Pity snatched it away.

Serendipity, it read, despite your respite from tomorrow evening’s performance, please join me in the morning. I’ve had the most brilliant idea for your act! Devotedly yours, Halcyon.

“Hmm, he must have forgotten.”

“Serendipity Jones, you are the worst liar I’ve ever seen!” Luster leaned in conspiratorially. “And every time I’ve caught a glimpse of you lately, there’s been a big, silly smile on your face.” She cocked her head. “You know what? Come to think of it, someone else has been walking around with a fresh glow…”

“Shh!” Pity’s cheeks blazed, fear coursing through her. She looked around, but no one was within earshot. “Keep your voice down! Okay, I admit it! Max and I… we…”

Luster laughed, a great whooping cry. “I knew it, I knew it, I knew it!”

“Be. Quiet,” Pity said through gritted teeth.

Luster settled, with a grin so wide it nearly split her face. “It’s about damn time. Tell me everything. Well, not everything, but tell me what finally happened. And what about Sher—”

She broke off.

Pity followed her gaze. Adora stood a few feet away, arms crossed.

“Miss Selene would like to see you,” she said. “Right now.”

Adora led her to the suite’s elevator, snapping her fingers impatiently at the guards as they reached it.

“Wakey, wakey, boys. Look sharp,” Adora snapped. “Or at least pretend. Pity? Guns. Leave them here.”

“What?”

“Leave your guns”—Adora accentuated each word—“here.”

She’d never been barred from carrying her guns in front of Selene before. Fingers dumb with reluctance, Pity yanked at her belt strap. She removed it and handed it to one of the Tin Men.

“Watch those,” Adora ordered, a little cat’s smile on her lips. “But don’t play with them. Pity doesn’t like it when you do that.” She motioned for Pity to enter the elevator.

When it opened again, Selene stood before a window, her back to them. Adora cleared her throat and sat on a couch, eyes wide with expectation, something Pity had seen plenty of times before.

It was the look of someone waiting for the show to start.

A nervous sensation grew within her, as if a nest of ants had settled in her stomach.

Selene’s voice, when it came, was low. “Have a seat.”

Pity took a few steps forward, one eye trained on Adora. “Is something wrong?”

Selene’s figure turned partway, so that the light of the noon sun glazed the edges of her form. “Sit,” she said again. It was not a request.

Pity went down the stairs and obeyed.

Selene moved closer so that she stood above them. “Sheridan. What did he tell you?”

“About what?”

“When is the last time you were with him?”

“I… yesterday.

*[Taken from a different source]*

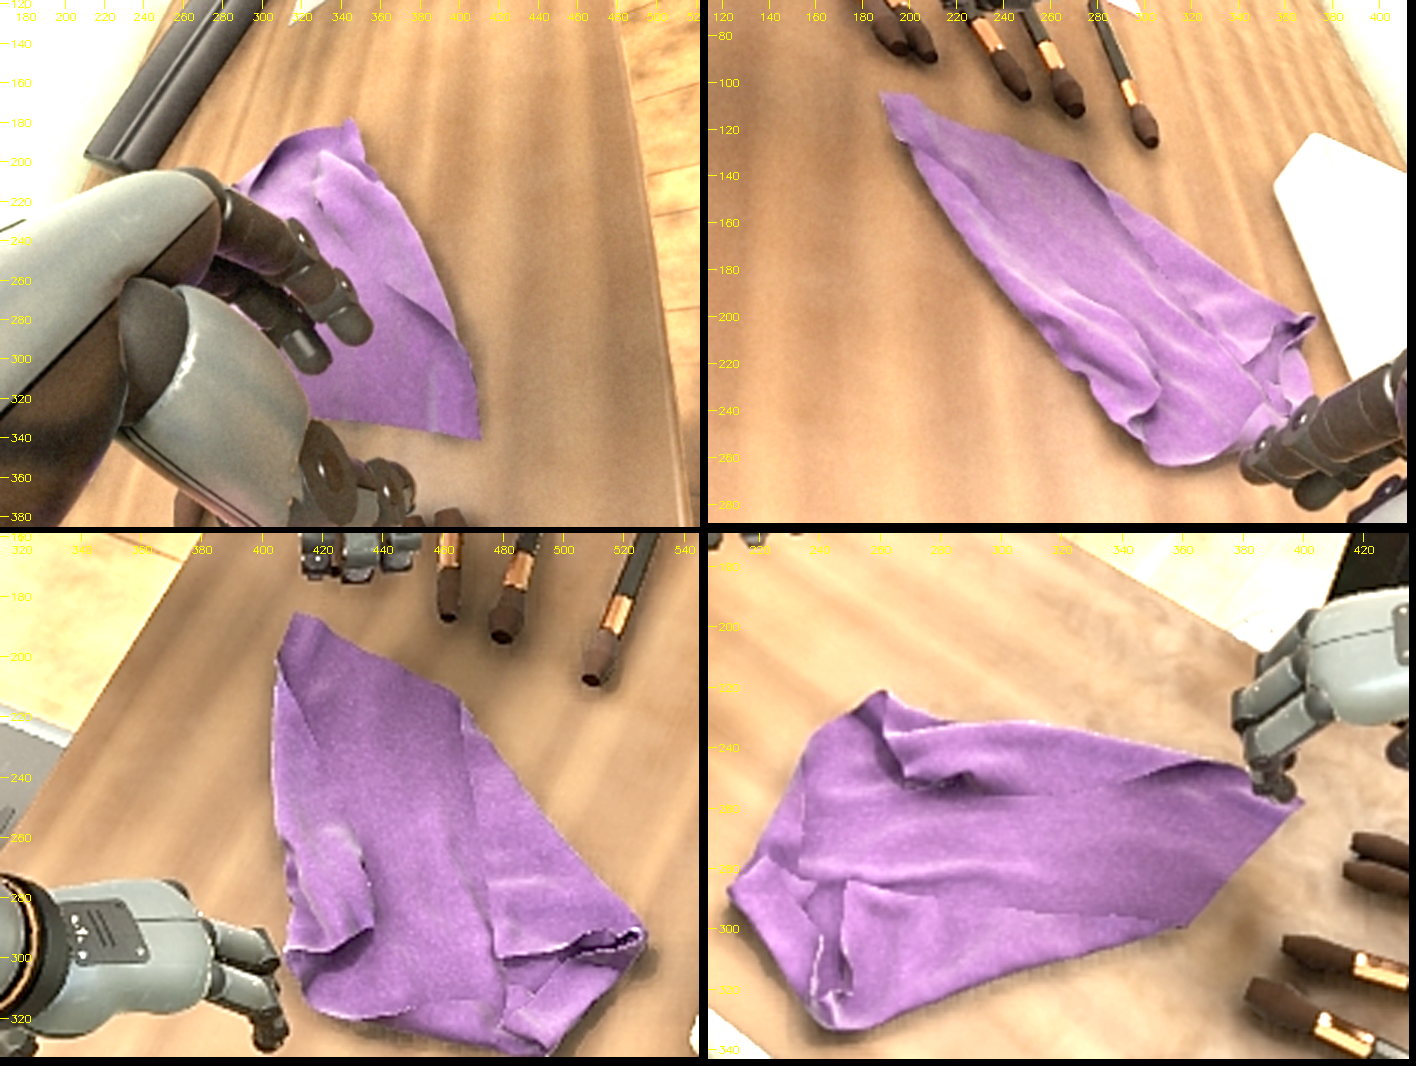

At the party.”

“You were supposed to stay with him.” A streak of red entered Selene’s voice. “To report back on whatever you observed.”

“I did. I was there whenever he wanted me—”

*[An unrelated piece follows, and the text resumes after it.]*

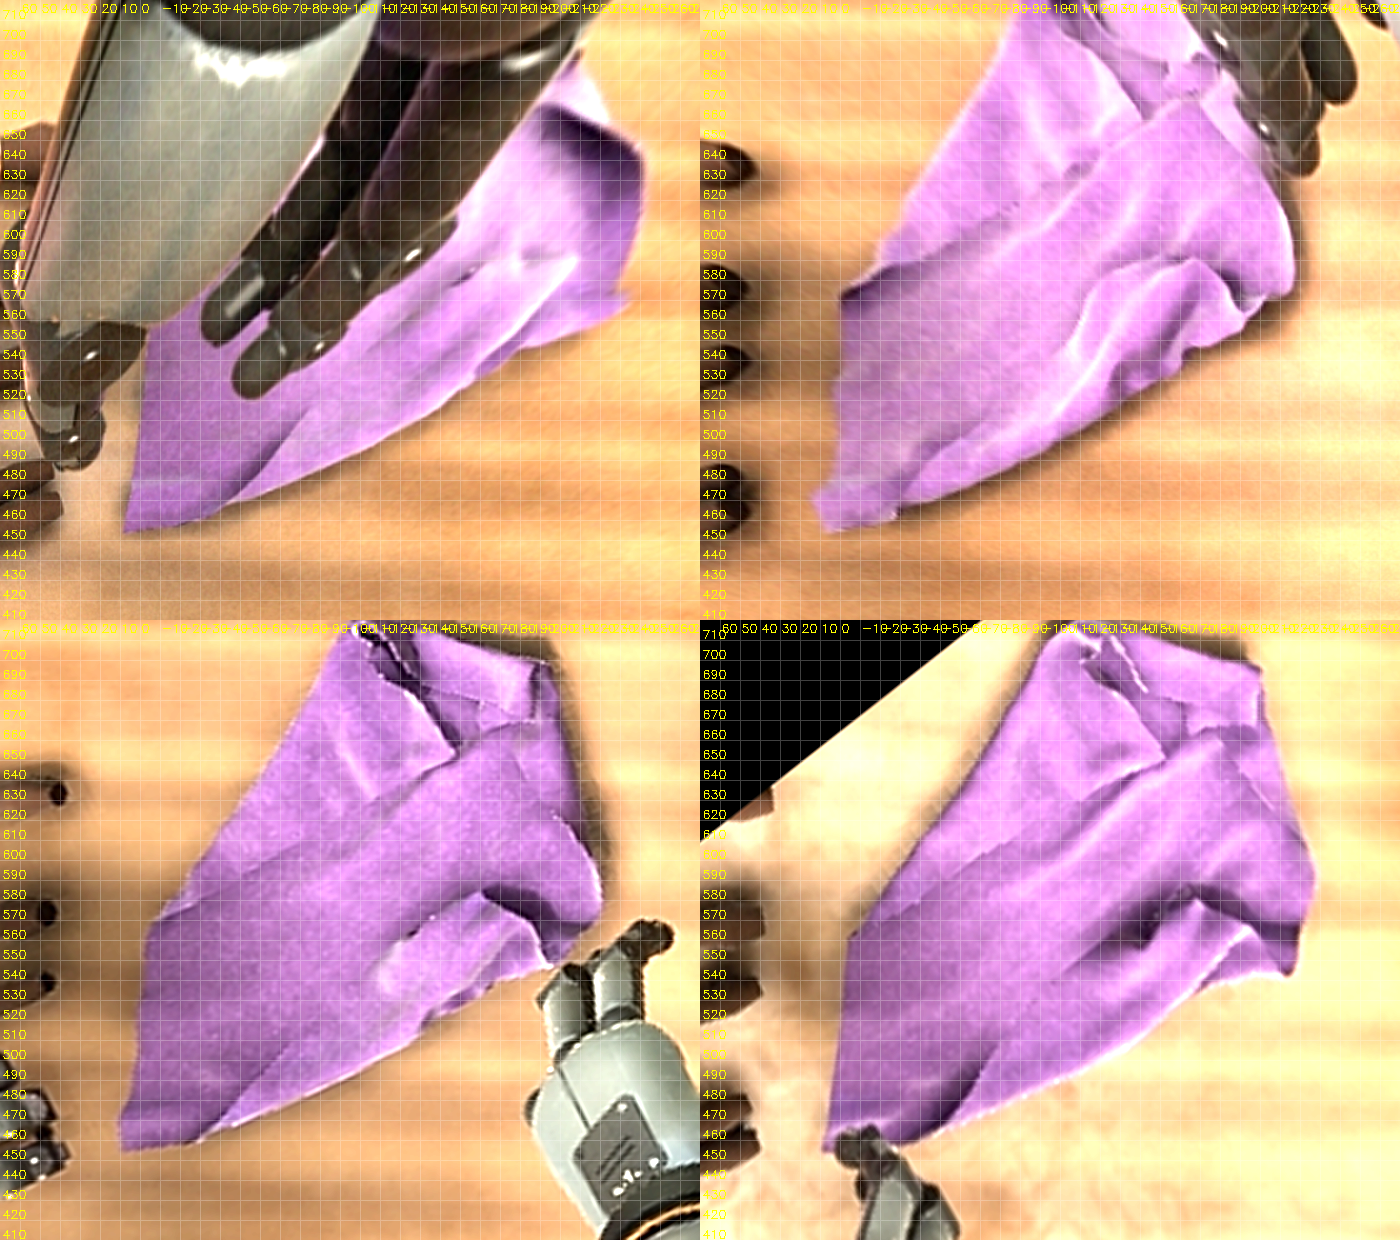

“And what about when others wanted you? From what Adora has told me, you’ve been spreading your attentions around.”

Her skin prickled, a frost of fear blooming. “Miss Selene—”

“I gave you a task,” Selene spat. “Play your part. Keep Sheridan content—and observed. Instead of doing that, you’re off with Max—Max, for goodness sake—and now Sheridan is leaving!”

Pity stiffened. “What?”

“He sent word this morning.” A vase of white flowers sat on a table nearby. Selene went over to it, plucked a dead leaf, and crumpled it in her fist. “He’s leaving and you’re carrying on however you please.”

“That’s not true! I did exactly what you told me to do!”

Selene tossed the ruined leaf away and snapped her fingers at Adora. “Look!”

Adora pressed a button set into the arm of the sofa. A screen flickered to life on the wall, cleverly hidden among the paintings.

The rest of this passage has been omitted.